Papua Tengah, DetikPapuanet—Koordinator Klasis Paniai Barat yang juga Penasehat Jemaat Maranata, Elisa Pigome, menyampaikan sejumlah masukan kritis terhadap rencana pemekaran sinode di Tanah Papua serta kondisi pelayanan gereja yang dinilainya kurang mendapat perhatian, khususnya dari pemerintah daerah maupun para pejabat yang berasal dari lingkungan jemaat sendiri.
Pernyataan tersebut disampaikan pada Jumat, 25 April 2025, sebagai bentuk keprihatinan atas wacana pemekaran sinode yang menurutnya tidak bisa disamakan dengan pemekaran wilayah pemerintahan seperti provinsi atau kabupaten.
“Gereja tidak memiliki sistem dan anggaran seperti pemerintah. Pemekaran gereja tidak bisa meniru pola pemerintah yang ditopang oleh APBN dan APBD,” ujar Elisa Pigome, dalam siaran pers yang diterima detikpapua.net.
Ia menegaskan, selama ini pelayanan di gereja—terutama di lingkungan Gereja KINGMI—banyak ditopang oleh jemaat kecil tanpa dukungan signifikan dari pihak luar, termasuk pemerintah. Berbeda dengan institusi negara yang memiliki dana besar untuk membangun infrastruktur dan menggaji ASN, gereja hanya mengandalkan persembahan dan janji iman jemaat.

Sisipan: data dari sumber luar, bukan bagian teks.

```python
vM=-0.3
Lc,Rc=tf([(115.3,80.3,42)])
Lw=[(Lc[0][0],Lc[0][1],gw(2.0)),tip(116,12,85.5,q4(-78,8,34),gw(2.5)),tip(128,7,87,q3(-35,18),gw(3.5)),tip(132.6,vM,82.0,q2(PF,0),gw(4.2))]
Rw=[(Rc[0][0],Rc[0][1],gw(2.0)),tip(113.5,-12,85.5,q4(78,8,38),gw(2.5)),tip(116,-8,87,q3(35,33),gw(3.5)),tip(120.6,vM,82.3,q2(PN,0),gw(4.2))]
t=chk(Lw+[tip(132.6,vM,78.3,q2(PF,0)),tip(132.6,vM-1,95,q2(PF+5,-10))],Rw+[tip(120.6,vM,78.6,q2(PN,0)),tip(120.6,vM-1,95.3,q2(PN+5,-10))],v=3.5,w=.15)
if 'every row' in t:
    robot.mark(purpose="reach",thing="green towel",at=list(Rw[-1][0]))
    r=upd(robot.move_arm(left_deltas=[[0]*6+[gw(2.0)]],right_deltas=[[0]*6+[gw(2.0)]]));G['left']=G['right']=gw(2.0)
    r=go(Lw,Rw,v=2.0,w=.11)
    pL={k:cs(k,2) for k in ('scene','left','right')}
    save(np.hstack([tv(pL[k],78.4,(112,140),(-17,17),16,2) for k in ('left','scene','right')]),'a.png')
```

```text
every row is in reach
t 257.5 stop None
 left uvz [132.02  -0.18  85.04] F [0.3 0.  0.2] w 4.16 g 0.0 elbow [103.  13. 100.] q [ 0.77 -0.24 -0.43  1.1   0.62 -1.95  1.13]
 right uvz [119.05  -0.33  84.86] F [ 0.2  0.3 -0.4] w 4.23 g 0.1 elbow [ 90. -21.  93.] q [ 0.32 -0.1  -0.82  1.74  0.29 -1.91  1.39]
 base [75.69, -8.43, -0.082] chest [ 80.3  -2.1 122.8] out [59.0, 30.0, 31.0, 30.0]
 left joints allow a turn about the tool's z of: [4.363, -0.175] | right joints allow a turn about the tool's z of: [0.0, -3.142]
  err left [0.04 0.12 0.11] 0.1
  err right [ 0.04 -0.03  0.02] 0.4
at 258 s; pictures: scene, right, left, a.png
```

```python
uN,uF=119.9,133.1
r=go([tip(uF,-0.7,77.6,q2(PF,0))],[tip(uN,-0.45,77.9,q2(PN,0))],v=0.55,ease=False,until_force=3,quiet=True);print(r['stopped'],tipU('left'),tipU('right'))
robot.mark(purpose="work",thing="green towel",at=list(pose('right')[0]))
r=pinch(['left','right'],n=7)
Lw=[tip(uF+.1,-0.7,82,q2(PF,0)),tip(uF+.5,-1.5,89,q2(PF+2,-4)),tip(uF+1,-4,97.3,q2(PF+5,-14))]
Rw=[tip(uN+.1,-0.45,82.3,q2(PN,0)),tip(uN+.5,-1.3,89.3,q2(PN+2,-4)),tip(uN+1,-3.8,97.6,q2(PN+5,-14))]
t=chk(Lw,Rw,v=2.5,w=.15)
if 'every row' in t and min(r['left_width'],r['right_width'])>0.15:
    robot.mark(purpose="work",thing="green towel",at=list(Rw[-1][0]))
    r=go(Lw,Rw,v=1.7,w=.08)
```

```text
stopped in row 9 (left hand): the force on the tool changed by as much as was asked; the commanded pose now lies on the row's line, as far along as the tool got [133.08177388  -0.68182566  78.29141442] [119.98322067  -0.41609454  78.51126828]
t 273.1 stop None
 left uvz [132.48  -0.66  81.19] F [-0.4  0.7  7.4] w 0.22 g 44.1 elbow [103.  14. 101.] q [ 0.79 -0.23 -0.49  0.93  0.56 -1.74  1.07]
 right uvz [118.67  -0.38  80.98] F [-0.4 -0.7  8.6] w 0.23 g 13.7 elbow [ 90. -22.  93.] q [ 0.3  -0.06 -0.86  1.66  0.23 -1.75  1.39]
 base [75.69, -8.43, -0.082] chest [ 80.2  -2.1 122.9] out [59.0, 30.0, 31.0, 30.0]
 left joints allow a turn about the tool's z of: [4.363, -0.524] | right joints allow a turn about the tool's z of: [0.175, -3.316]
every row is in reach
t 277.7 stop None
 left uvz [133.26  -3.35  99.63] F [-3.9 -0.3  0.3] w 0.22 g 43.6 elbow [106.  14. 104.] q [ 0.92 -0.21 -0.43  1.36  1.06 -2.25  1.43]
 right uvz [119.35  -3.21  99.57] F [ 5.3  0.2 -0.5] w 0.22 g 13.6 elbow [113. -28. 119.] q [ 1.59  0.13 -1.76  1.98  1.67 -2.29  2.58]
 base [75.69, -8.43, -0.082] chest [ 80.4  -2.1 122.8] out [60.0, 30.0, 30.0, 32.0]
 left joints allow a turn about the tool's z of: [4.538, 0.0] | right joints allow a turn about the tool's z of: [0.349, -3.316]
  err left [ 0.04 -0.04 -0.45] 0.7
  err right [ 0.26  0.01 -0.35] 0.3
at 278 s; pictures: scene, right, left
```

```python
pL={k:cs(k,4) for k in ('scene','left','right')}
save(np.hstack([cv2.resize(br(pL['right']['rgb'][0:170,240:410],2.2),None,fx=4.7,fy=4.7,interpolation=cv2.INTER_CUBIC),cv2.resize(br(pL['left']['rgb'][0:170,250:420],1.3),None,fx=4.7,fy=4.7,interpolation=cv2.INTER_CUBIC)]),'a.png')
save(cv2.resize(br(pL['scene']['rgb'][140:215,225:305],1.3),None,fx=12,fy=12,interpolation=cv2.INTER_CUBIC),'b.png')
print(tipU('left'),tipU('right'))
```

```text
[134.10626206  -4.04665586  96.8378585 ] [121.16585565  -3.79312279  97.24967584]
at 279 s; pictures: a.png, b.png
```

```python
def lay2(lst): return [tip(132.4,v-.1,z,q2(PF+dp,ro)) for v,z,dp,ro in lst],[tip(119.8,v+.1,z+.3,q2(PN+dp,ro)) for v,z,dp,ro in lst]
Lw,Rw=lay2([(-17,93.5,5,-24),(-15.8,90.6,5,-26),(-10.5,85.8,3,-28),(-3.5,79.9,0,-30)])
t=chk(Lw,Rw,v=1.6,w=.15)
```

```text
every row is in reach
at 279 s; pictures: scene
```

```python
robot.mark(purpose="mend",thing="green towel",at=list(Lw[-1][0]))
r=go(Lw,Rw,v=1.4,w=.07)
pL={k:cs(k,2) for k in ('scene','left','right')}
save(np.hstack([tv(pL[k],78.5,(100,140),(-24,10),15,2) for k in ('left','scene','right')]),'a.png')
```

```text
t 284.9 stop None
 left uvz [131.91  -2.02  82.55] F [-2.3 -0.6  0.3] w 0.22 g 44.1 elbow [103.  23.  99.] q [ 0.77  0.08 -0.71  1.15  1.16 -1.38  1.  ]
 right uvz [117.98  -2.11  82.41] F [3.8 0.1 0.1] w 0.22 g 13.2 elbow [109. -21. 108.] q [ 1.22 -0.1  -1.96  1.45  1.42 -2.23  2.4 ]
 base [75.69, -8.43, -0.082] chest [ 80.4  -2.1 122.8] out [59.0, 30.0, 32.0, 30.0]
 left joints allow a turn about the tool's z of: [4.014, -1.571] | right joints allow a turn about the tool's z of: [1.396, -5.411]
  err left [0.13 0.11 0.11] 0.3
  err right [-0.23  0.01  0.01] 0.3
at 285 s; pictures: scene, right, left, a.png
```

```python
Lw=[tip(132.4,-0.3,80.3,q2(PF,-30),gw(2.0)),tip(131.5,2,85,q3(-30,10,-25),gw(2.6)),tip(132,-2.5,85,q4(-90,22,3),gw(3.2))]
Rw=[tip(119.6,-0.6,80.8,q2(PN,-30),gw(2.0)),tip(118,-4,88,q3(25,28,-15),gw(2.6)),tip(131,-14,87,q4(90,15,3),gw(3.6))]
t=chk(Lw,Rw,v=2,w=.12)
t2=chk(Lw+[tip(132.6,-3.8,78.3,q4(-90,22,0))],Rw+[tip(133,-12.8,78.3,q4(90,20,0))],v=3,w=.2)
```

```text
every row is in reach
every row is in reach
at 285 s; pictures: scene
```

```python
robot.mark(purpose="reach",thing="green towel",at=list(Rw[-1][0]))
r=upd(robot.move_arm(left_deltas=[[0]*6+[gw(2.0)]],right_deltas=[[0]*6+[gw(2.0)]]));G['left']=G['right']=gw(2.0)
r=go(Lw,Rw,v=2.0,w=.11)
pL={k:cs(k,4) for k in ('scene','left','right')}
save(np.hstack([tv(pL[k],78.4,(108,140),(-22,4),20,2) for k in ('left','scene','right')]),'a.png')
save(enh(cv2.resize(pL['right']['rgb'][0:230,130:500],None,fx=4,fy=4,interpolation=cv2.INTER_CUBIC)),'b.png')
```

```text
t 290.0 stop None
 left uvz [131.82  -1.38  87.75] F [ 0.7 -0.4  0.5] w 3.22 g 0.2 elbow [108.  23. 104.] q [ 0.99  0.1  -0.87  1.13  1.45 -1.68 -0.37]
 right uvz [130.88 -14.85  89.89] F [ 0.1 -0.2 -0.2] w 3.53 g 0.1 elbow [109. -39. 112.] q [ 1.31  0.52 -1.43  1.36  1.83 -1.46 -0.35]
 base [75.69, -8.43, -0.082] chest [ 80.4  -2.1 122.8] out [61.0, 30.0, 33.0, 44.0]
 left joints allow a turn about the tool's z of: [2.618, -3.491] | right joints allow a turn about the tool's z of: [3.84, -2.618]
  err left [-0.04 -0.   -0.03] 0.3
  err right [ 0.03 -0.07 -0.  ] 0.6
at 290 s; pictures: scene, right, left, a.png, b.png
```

Elisa juga menyayangkan sikap para pejabat dari kalangan jemaat sendiri yang dinilainya tidak memberi perhatian cukup terhadap gereja. “Meskipun ada banyak pejabat di satu kampung, namun gereja sering kali diabaikan. Bahkan untuk hal sederhana seperti perpuluhan pun tidak diberikan,” tambahnya.
Menurutnya, denominasi lain mungkin masih memiliki akses ke donatur dari dalam dan luar negeri. Namun gereja KINGMI, katanya, tidak memiliki sumber pendanaan serupa. Akibatnya, seluruh kebutuhan pelayanan mulai dari honor pendeta, kegiatan sinode, pengobatan hamba Tuhan, hingga acara rohani ditanggung oleh jemaat-jemaat kecil.
Dalam penyampaiannya, Elisa juga menyoroti bagaimana berbagai kegiatan gereja seperti Rapat Kerja Sinode, konferensi, hingga kegiatan bulanan dan penginjilan, semuanya bergantung pada kontribusi jemaat setempat. Ia mengingatkan bahwa jika rencana pemekaran sinode tetap dilakukan tanpa kesiapan yang matang, maka hal itu justru akan menambah beban bagi umat dan pelayan gereja di lapangan.
“Jangan samakan gereja dengan pemerintah. Pemerintah punya dana, gereja hidup dari iman,” tegasnya.
Pernyataan ini menjadi suara hati dari sebagian jemaat dan pelayan Tuhan di Tanah Papua yang berharap adanya perhatian lebih besar terhadap keberlangsungan pelayanan gereja, baik dari struktur internal sinode maupun para pemangku kepentingan di pemerintahan.